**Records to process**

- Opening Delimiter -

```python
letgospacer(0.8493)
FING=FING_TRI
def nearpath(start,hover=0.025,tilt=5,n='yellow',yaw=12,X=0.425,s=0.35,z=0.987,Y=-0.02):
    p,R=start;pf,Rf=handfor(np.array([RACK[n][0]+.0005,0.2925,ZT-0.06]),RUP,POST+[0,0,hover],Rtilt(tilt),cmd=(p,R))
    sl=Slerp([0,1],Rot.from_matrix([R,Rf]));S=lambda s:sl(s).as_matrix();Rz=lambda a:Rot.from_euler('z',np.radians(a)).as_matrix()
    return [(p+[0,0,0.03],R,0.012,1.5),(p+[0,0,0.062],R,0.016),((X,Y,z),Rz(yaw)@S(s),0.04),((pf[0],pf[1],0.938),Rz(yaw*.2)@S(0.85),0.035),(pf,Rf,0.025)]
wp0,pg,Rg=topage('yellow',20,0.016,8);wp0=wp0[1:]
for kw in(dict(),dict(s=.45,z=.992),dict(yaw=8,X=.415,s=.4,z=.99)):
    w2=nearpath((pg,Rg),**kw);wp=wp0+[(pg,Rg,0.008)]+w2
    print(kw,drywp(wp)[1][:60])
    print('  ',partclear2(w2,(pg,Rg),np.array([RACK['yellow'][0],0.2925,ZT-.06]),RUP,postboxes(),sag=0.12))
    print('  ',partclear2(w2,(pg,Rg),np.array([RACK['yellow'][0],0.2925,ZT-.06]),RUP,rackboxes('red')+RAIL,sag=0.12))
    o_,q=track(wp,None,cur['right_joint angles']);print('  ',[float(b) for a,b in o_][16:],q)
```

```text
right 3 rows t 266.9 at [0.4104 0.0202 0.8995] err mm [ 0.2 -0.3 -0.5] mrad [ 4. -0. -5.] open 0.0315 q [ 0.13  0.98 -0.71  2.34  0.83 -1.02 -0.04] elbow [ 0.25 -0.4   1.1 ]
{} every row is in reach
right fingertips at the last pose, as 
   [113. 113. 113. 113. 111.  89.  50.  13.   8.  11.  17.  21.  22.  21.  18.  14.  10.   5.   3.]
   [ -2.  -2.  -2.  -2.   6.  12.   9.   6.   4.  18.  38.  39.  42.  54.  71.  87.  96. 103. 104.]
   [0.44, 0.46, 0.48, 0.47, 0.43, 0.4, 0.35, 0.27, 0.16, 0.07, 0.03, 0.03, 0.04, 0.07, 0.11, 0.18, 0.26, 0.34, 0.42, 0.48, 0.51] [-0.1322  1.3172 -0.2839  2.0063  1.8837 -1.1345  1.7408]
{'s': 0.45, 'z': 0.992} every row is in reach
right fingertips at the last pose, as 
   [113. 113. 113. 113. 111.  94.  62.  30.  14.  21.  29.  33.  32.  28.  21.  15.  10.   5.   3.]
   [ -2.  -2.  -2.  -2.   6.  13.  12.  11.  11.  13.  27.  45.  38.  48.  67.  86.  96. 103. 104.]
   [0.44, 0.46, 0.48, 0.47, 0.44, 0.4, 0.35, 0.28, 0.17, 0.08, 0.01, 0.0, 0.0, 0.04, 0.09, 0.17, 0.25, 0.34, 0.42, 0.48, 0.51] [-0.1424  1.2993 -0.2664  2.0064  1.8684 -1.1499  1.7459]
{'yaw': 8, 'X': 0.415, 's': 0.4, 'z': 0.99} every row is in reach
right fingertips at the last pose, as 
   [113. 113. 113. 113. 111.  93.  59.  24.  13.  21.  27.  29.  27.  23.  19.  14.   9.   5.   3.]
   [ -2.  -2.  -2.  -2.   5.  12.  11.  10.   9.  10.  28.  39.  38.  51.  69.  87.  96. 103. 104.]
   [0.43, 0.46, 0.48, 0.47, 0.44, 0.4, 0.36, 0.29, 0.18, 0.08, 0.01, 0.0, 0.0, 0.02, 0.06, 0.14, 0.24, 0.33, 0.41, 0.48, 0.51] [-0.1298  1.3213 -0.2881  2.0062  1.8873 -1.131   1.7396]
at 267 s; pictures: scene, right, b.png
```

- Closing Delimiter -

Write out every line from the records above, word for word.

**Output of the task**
```python
letgospacer(0.8493)
FING=FING_TRI
def nearpath(start,hover=0.025,tilt=5,n='yellow',yaw=12,X=0.425,s=0.35,z=0.987,Y=-0.02):
    p,R=start;pf,Rf=handfor(np.array([RACK[n][0]+.0005,0.2925,ZT-0.06]),RUP,POST+[0,0,hover],Rtilt(tilt),cmd=(p,R))
    sl=Slerp([0,1],Rot.from_matrix([R,Rf]));S=lambda s:sl(s).as_matrix();Rz=lambda a:Rot.from_euler('z',np.radians(a)).as_matrix()
    return [(p+[0,0,0.03],R,0.012,1.5),(p+[0,0,0.062],R,0.016),((X,Y,z),Rz(yaw)@S(s),0.04),((pf[0],pf[1],0.938),Rz(yaw*.2)@S(0.85),0.035),(pf,Rf,0.025)]
wp0,pg,Rg=topage('yellow',20,0.016,8);wp0=wp0[1:]
for kw in(dict(),dict(s=.45,z=.992),dict(yaw=8,X=.415,s=.4,z=.99)):
    w2=nearpath((pg,Rg),**kw);wp=wp0+[(pg,Rg,0.008)]+w2
    print(kw,drywp(wp)[1][:60])
    print('  ',partclear2(w2,(pg,Rg),np.array([RACK['yellow'][0],0.2925,ZT-.06]),RUP,postboxes(),sag=0.12))
    print('  ',partclear2(w2,(pg,Rg),np.array([RACK['yellow'][0],0.2925,ZT-.06]),RUP,rackboxes('red')+RAIL,sag=0.12))
    o_,q=track(wp,None,cur['right_joint angles']);print('  ',[float(b) for a,b in o_][16:],q)
```

```text
right 3 rows t 266.9 at [0.4104 0.0202 0.8995] err mm [ 0.2 -0.3 -0.5] mrad [ 4. -0. -5.] open 0.0315 q [ 0.13  0.98 -0.71  2.34  0.83 -1.02 -0.04] elbow [ 0.25 -0.4   1.1 ]
{} every row is in reach
right fingertips at the last pose, as 
   [113. 113. 113. 113. 111.  89.  50.  13.   8.  11.  17.  21.  22.  21.  18.  14.  10.   5.   3.]
   [ -2.  -2.  -2.  -2.   6.  12.   9.   6.   4.  18.  38.  39.  42.  54.  71.  87.  96. 103. 104.]
   [0.44, 0.46, 0.48, 0.47, 0.43, 0.4, 0.35, 0.27, 0.16, 0.07, 0.03, 0.03, 0.04, 0.07, 0.11, 0.18, 0.26, 0.34, 0.42, 0.48, 0.51] [-0.1322  1.3172 -0.2839  2.0063  1.8837 -1.1345  1.7408]
{'s': 0.45, 'z': 0.992} every row is in reach
right fingertips at the last pose, as 
   [113. 113. 113. 113. 111.  94.  62.  30.  14.  21.  29.  33.  32.  28.  21.  15.  10.   5.   3.]
   [ -2.  -2.  -2.  -2.   6.  13.  12.  11.  11.  13.  27.  45.  38.  48.  67.  86.  96. 103. 104.]
   [0.44, 0.46, 0.48, 0.47, 0.44, 0.4, 0.35, 0.28, 0.17, 0.08, 0.01, 0.0, 0.0, 0.04, 0.09, 0.17, 0.25, 0.34, 0.42, 0.48, 0.51] [-0.1424  1.2993 -0.2664  2.0064  1.8684 -1.1499  1.7459]
{'yaw': 8, 'X': 0.415, 's': 0.4, 'z': 0.99} every row is in reach
right fingertips at the last pose, as 
   [113. 113. 113. 113. 111.  93.  59.  24.  13.  21.  27.  29.  27.  23.  19.  14.   9.   5.   3.]
   [ -2.  -2.  -2.  -2.   5.  12.  11.  10.   9.  10.  28.  39.  38.  51.  69.  87.  96. 103. 104.]
   [0.43, 0.46, 0.48, 0.47, 0.44, 0.4, 0.36, 0.29, 0.18, 0.08, 0.01, 0.0, 0.0, 0.02, 0.06, 0.14, 0.24, 0.33, 0.41, 0.48, 0.51] [-0.1298  1.3213 -0.2881  2.0062  1.8873 -1.131   1.7396]
at 267 s; pictures: scene, right, b.png
```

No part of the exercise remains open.